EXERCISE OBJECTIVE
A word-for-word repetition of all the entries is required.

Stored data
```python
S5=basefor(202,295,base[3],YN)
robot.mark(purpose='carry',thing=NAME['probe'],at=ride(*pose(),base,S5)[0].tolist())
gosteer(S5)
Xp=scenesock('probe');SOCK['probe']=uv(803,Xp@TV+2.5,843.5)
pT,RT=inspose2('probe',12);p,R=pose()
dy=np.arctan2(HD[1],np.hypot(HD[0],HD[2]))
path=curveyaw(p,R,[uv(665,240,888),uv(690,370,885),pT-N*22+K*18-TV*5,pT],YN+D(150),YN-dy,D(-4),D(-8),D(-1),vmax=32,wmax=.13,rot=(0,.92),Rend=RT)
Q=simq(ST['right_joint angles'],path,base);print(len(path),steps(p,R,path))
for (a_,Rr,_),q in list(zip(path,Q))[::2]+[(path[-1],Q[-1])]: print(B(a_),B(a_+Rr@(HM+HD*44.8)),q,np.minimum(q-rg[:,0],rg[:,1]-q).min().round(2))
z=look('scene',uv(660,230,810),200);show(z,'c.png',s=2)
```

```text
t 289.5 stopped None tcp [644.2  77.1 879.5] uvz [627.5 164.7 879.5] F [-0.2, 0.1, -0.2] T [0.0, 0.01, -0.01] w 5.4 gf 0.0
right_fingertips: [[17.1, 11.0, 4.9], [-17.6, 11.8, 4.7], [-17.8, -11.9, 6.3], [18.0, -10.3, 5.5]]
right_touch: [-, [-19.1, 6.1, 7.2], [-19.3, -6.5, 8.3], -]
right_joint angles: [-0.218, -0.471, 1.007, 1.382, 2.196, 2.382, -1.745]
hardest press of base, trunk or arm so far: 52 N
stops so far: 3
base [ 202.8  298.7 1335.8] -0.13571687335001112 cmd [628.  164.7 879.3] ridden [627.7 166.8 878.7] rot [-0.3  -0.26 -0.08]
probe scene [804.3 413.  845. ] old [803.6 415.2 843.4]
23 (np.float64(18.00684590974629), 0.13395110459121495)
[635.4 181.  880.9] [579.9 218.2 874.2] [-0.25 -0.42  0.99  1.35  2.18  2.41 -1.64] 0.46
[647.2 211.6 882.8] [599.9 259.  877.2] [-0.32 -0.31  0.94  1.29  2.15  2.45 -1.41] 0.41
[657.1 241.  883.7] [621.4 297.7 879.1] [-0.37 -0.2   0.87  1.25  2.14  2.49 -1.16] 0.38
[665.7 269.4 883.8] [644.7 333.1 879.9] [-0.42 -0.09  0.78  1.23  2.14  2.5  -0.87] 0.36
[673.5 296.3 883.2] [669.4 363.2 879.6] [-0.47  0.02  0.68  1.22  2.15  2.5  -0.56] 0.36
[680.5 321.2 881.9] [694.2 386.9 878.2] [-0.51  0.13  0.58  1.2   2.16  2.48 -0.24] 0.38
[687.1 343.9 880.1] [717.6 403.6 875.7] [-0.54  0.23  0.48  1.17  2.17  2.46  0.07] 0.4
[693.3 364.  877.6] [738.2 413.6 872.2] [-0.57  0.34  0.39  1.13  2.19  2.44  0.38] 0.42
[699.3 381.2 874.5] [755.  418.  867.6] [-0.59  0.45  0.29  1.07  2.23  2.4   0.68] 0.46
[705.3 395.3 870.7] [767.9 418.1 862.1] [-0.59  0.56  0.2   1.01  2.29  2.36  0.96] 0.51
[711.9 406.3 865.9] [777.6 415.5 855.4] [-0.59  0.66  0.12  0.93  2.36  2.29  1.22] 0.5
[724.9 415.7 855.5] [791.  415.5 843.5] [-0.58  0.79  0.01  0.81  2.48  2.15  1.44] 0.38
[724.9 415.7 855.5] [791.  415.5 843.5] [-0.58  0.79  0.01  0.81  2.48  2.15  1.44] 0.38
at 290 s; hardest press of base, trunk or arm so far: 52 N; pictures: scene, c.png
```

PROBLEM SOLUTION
```python
S5=basefor(202,295,base[3],YN)
robot.mark(purpose='carry',thing=NAME['probe'],at=ride(*pose(),base,S5)[0].tolist())
gosteer(S5)
Xp=scenesock('probe');SOCK['probe']=uv(803,Xp@TV+2.5,843.5)
pT,RT=inspose2('probe',12);p,R=pose()
dy=np.arctan2(HD[1],np.hypot(HD[0],HD[2]))
path=curveyaw(p,R,[uv(665,240,888),uv(690,370,885),pT-N*22+K*18-TV*5,pT],YN+D(150),YN-dy,D(-4),D(-8),D(-1),vmax=32,wmax=.13,rot=(0,.92),Rend=RT)
Q=simq(ST['right_joint angles'],path,base);print(len(path),steps(p,R,path))
for (a_,Rr,_),q in list(zip(path,Q))[::2]+[(path[-1],Q[-1])]: print(B(a_),B(a_+Rr@(HM+HD*44.8)),q,np.minimum(q-rg[:,0],rg[:,1]-q).min().round(2))
z=look('scene',uv(660,230,810),200);show(z,'c.png',s=2)
```

```text
t 289.5 stopped None tcp [644.2  77.1 879.5] uvz [627.5 164.7 879.5] F [-0.2, 0.1, -0.2] T [0.0, 0.01, -0.01] w 5.4 gf 0.0
right_fingertips: [[17.1, 11.0, 4.9], [-17.6, 11.8, 4.7], [-17.8, -11.9, 6.3], [18.0, -10.3, 5.5]]
right_touch: [-, [-19.1, 6.1, 7.2], [-19.3, -6.5, 8.3], -]
right_joint angles: [-0.218, -0.471, 1.007, 1.382, 2.196, 2.382, -1.745]
hardest press of base, trunk or arm so far: 52 N
stops so far: 3
base [ 202.8  298.7 1335.8] -0.13571687335001112 cmd [628.  164.7 879.3] ridden [627.7 166.8 878.7] rot [-0.3  -0.26 -0.08]
probe scene [804.3 413.  845. ] old [803.6 415.2 843.4]
23 (np.float64(18.00684590974629), 0.13395110459121495)
[635.4 181.  880.9] [579.9 218.2 874.2] [-0.25 -0.42  0.99  1.35  2.18  2.41 -1.64] 0.46
[647.2 211.6 882.8] [599.9 259.  877.2] [-0.32 -0.31  0.94  1.29  2.15  2.45 -1.41] 0.41
[657.1 241.  883.7] [621.4 297.7 879.1] [-0.37 -0.2   0.87  1.25  2.14  2.49 -1.16] 0.38
[665.7 269.4 883.8] [644.7 333.1 879.9] [-0.42 -0.09  0.78  1.23  2.14  2.5  -0.87] 0.36
[673.5 296.3 883.2] [669.4 363.2 879.6] [-0.47  0.02  0.68  1.22  2.15  2.5  -0.56] 0.36
[680.5 321.2 881.9] [694.2 386.9 878.2] [-0.51  0.13  0.58  1.2   2.16  2.48 -0.24] 0.38
[687.1 343.9 880.1] [717.6 403.6 875.7] [-0.54  0.23  0.48  1.17  2.17  2.46  0.07] 0.4
[693.3 364.  877.6] [738.2 413.6 872.2] [-0.57  0.34  0.39  1.13  2.19  2.44  0.38] 0.42
[699.3 381.2 874.5] [755.  418.  867.6] [-0.59  0.45  0.29  1.07  2.23  2.4   0.68] 0.46
[705.3 395.3 870.7] [767.9 418.1 862.1] [-0.59  0.56  0.2   1.01  2.29  2.36  0.96] 0.51
[711.9 406.3 865.9] [777.6 415.5 855.4] [-0.59  0.66  0.12  0.93  2.36  2.29  1.22] 0.5
[724.9 415.7 855.5] [791.  415.5 843.5] [-0.58  0.79  0.01  0.81  2.48  2.15  1.44] 0.38
[724.9 415.7 855.5] [791.  415.5 843.5] [-0.58  0.79  0.01  0.81  2.48  2.15  1.44] 0.38
at 290 s; hardest press of base, trunk or arm so far: 52 N; pictures: scene, c.png
```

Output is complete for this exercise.